The feudal principle seemed now to have recovered strength: a right which the vassals had never enjoyed, though in consistency their due, was formally conceded. But it was too late in the thirteenth century to render any new privilege available against the royal power. Though it was from that time an uncontested right of the peers to be tried by some of their order, this was construed so as not to exclude others, in any number, and with equivalent suffrage.
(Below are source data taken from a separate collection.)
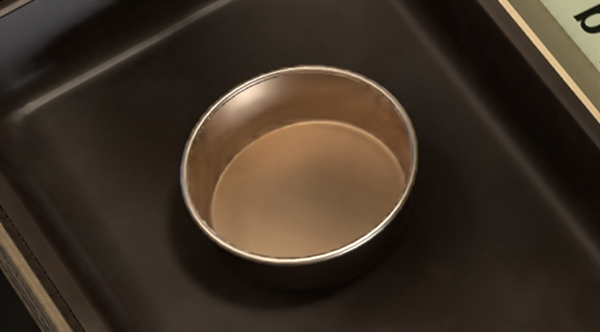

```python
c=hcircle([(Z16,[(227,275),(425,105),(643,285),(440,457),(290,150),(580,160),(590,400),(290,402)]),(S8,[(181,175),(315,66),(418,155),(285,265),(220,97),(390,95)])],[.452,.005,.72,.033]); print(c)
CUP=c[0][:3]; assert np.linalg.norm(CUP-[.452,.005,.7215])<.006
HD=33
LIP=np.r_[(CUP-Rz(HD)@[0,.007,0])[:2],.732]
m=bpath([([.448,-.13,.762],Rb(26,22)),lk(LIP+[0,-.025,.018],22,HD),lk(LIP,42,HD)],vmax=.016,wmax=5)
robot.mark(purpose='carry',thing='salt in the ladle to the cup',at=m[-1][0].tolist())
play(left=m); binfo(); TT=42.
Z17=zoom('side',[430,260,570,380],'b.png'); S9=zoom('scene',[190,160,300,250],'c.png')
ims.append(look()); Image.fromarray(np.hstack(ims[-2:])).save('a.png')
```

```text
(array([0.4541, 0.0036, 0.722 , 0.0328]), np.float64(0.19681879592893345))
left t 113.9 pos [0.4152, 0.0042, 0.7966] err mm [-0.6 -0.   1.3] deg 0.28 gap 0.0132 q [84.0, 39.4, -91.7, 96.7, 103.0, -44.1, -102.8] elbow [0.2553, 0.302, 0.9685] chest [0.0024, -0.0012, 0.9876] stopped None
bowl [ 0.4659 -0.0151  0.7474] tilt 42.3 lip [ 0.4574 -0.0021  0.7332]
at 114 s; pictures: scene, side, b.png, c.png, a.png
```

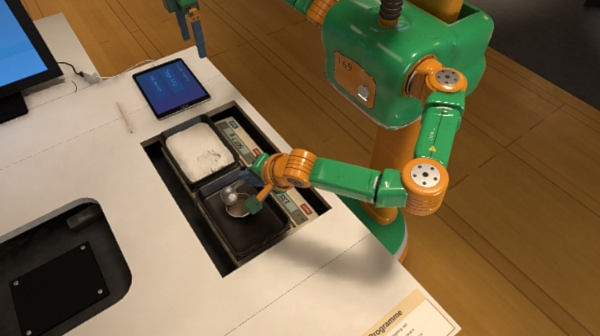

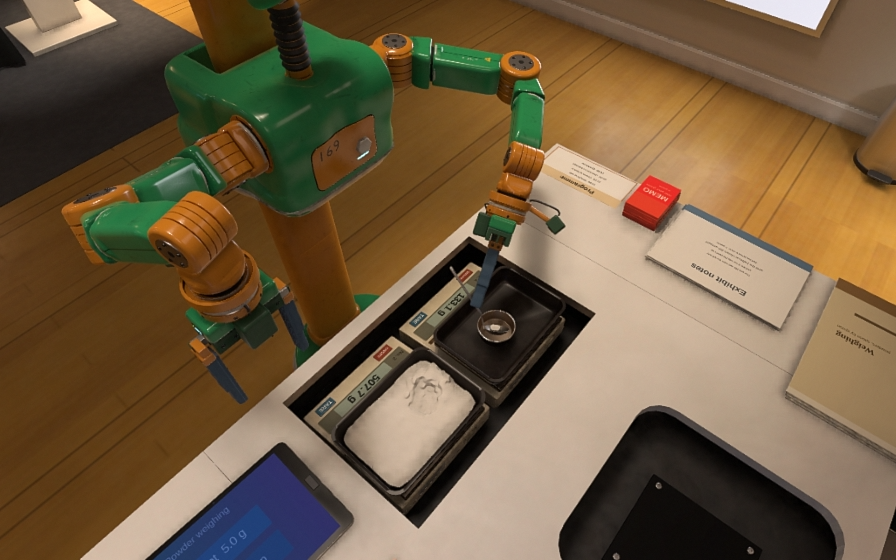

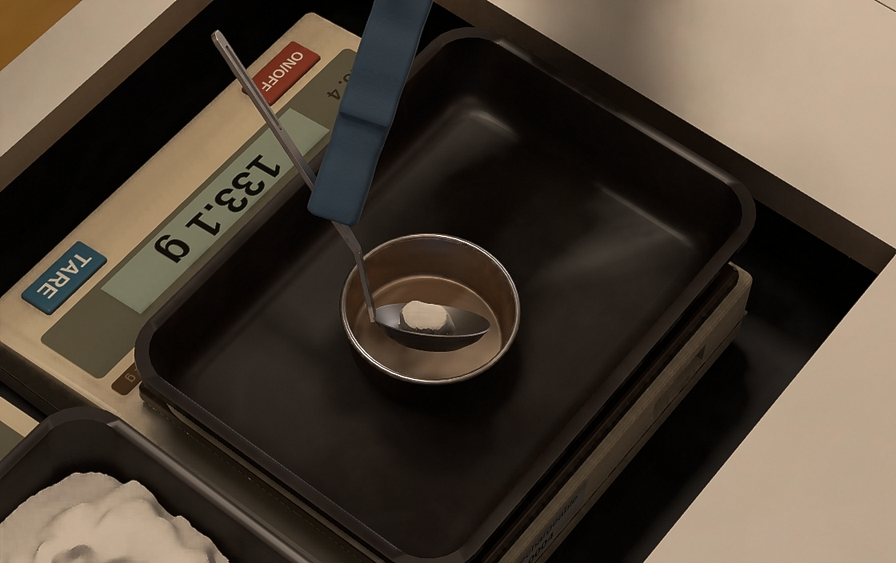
One or more peers being present, the court was, in a later phrase, "suffisamment garnie de pairs;" and thus the lives and rights of the Dukes of Guienne or Burgundy were at the mercy of mere lawyers.
Note XVIII
Savigny, in his History of Roman Law in the Middle Ages, and Raynouard, in his Histoire du Droit Municipal (1828), have, since the first publication of this work in 1818, traced the continuance of municipal institutions, in several French cities, from the age of the Roman empire to the twelfth century, when the formal charters of communities first appear. But it will render the subject clearer if we look at the constitution which Rome gave to the cities of Italy, and ultimately of the provinces. We are not concerned with the privileges of Roman citizenship, whether local or personal, but with those appertaining to each city. These were originally founded on the republican institutions of Rome herself; the supreme power, so far as it was conceded, and the choice of magistrates, rested with the assembly of the citizens. But after Tiberius took this away from the Roman comitia to vest it in the senate, it appears that, either through imitation or by some imperial edict, this example was followed in every provincial city. We find everywhere a class named "curiales," or "decuriones" (syonymous words), in whom, or in those elected by them, resided whatever authority was not reserved to the proconsul or other Roman magistrate. Though these words occur in early writers, it must be admitted that our chief knowledge of the internal constitution of provincial cities is derived from the rescripts of the later emperors, especially in the Theodosian code.
The decurions are several times mentioned by Pliny. Pliny refers to a lex Pompeia, probably of the great Pompey, which appears to have regulated the internal constitution, at least of the Pontic and Bithynian cities. According to this, the members of the council, were named by certain censors, to whose list the emperor, in the time of Pliny, added a few by especial favor. (Plin. Espist. x 113.) In later times the decurions are said to have chosen their own members, which can mean little more than that the form of election was required, for birth or property gave an inchoate title. They were a local aristocracy, ^a requiring perhaps originally the qualification of wealth, which in the time of Pliny, at least in Asia, was of a hundred thousand sesterces, or about 8ool. (Epist. i. 19.) But latterly it appears that every son of a decurion inherited the rights as well as the liabilities of his father. We read, "qui origine sunt curiales," and "honor quem nascendo meruit." Property, however, gave a similar title; every one possessing twenty-five jugera of freehold ought to be inscribed in the order. This title, honorable to Roman ears, ordo decurionum, or simply ordo, is always applied to them. They were summoned on the Kalends of March to choose municipal officers, of whom the most remarkable were the duumvirs, answering to the consuls of the imperial city. These possessed a slight degree of civil and criminal jurisdiction, and were bound to maintain the peace. They belonged, however, only to cities enjoying the jus Italicum, a distinction into which we need not now inquire; and Savigny maintains that, in Gaul especially, which we chiefly regard, no local magistrate, in a proper sense, ever existed, the whole jurisdiction devolving on the imperial officers. This is far from the representation of Raynouard, who, though writing after Savigny, seems ignorant of his work, nor has it been adopted by later French inquirers.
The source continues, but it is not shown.